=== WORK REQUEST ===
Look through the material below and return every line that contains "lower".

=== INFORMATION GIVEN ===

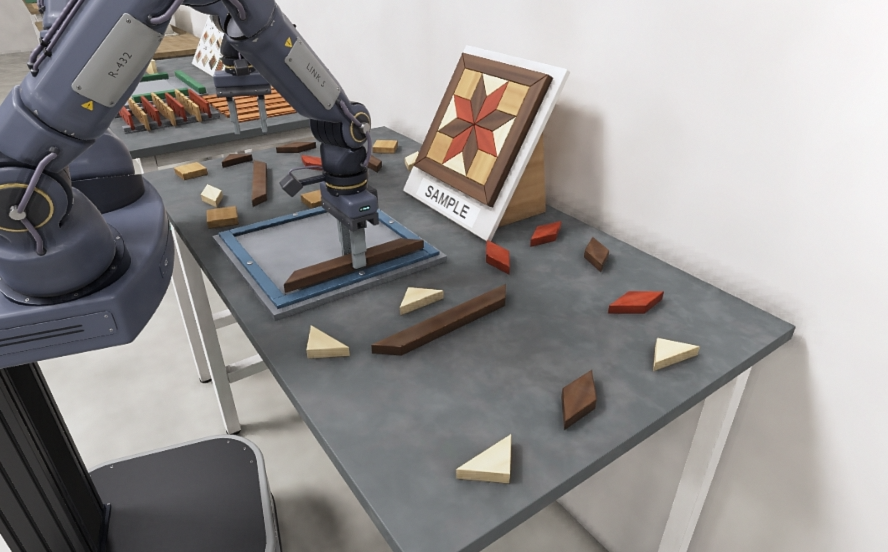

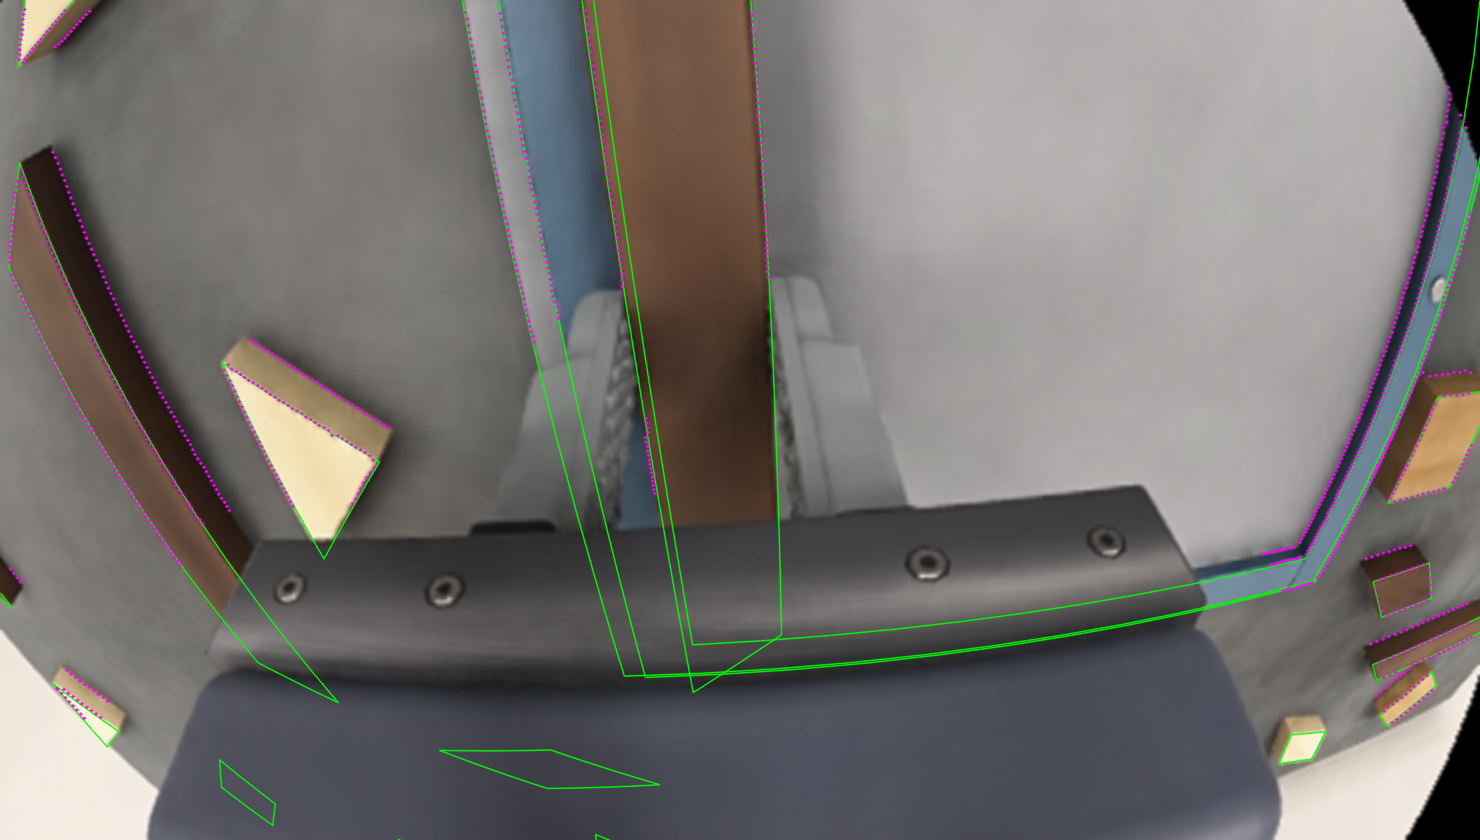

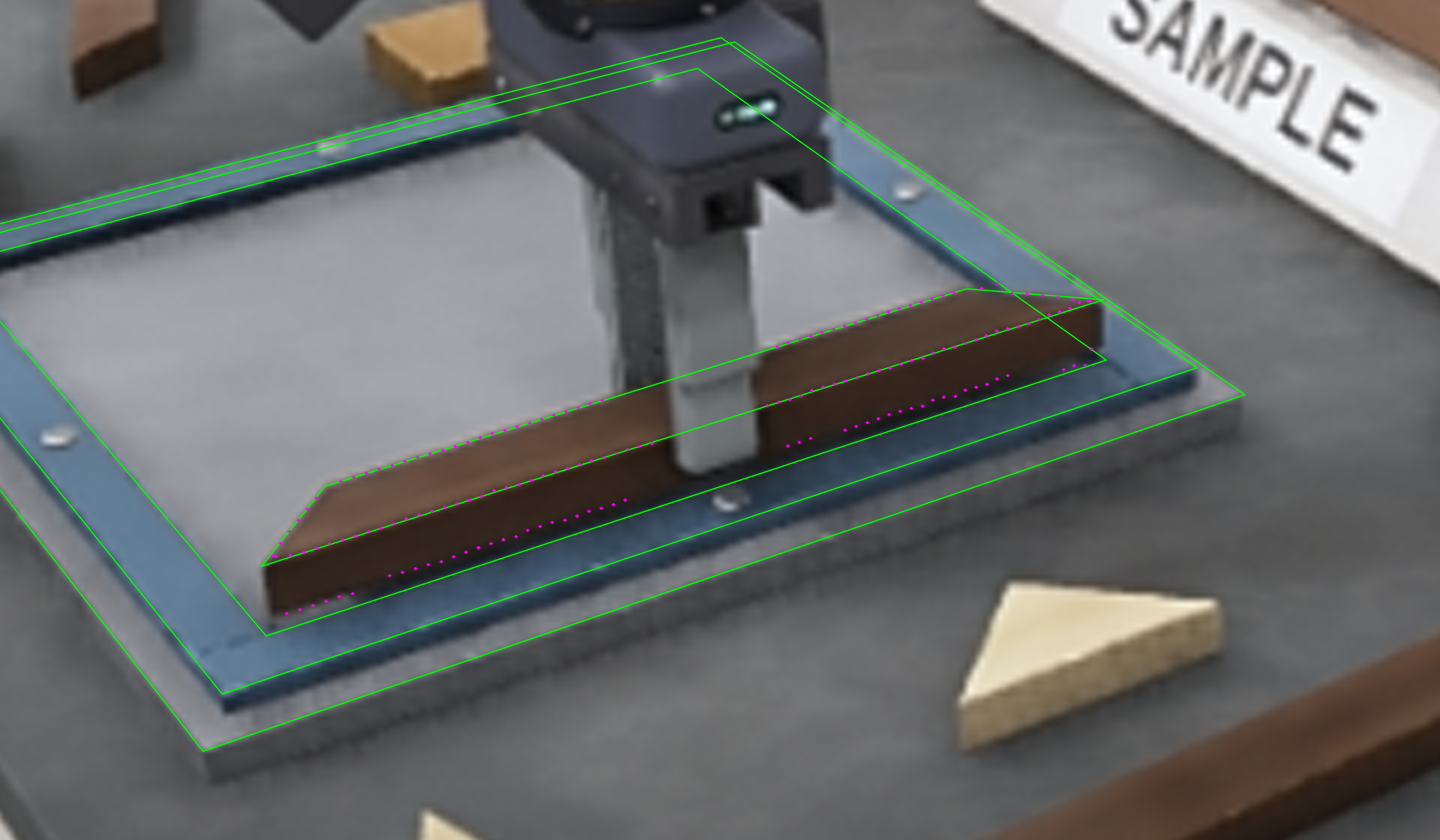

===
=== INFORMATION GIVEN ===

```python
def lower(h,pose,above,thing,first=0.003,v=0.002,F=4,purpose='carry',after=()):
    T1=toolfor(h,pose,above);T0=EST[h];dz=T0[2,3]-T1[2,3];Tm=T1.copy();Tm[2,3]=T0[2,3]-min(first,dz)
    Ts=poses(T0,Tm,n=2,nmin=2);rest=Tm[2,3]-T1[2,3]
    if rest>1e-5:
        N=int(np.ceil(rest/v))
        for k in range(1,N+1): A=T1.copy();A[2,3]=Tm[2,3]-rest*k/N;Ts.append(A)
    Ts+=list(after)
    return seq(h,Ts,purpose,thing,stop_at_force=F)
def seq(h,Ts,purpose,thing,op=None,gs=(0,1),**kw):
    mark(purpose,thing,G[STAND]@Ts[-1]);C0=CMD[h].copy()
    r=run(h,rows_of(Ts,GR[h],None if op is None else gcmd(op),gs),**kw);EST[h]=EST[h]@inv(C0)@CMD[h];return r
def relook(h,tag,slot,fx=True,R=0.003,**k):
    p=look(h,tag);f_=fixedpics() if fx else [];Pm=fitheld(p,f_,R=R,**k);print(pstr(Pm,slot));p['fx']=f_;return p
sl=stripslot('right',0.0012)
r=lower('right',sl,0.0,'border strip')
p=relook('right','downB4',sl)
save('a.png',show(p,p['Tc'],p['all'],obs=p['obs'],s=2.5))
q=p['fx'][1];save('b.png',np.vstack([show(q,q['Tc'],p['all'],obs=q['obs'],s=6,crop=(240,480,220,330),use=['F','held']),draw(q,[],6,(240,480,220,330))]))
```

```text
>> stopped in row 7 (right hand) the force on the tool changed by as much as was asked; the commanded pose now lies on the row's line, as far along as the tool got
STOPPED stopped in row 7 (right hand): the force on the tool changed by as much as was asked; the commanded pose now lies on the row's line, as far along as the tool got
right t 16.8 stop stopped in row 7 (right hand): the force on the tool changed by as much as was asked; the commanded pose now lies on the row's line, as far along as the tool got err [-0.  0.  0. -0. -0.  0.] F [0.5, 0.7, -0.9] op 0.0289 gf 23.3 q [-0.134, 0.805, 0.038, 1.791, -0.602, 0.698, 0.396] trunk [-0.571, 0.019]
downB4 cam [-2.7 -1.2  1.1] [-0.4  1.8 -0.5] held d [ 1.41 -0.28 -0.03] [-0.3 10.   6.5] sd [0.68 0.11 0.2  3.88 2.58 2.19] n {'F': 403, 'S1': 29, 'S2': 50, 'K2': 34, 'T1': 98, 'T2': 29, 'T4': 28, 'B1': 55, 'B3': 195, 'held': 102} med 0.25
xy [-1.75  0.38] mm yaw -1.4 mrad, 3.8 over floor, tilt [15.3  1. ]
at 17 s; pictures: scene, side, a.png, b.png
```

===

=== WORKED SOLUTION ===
def lower(h,pose,above,thing,first=0.003,v=0.002,F=4,purpose='carry',after=()):
r=lower('right',sl,0.0,'border strip')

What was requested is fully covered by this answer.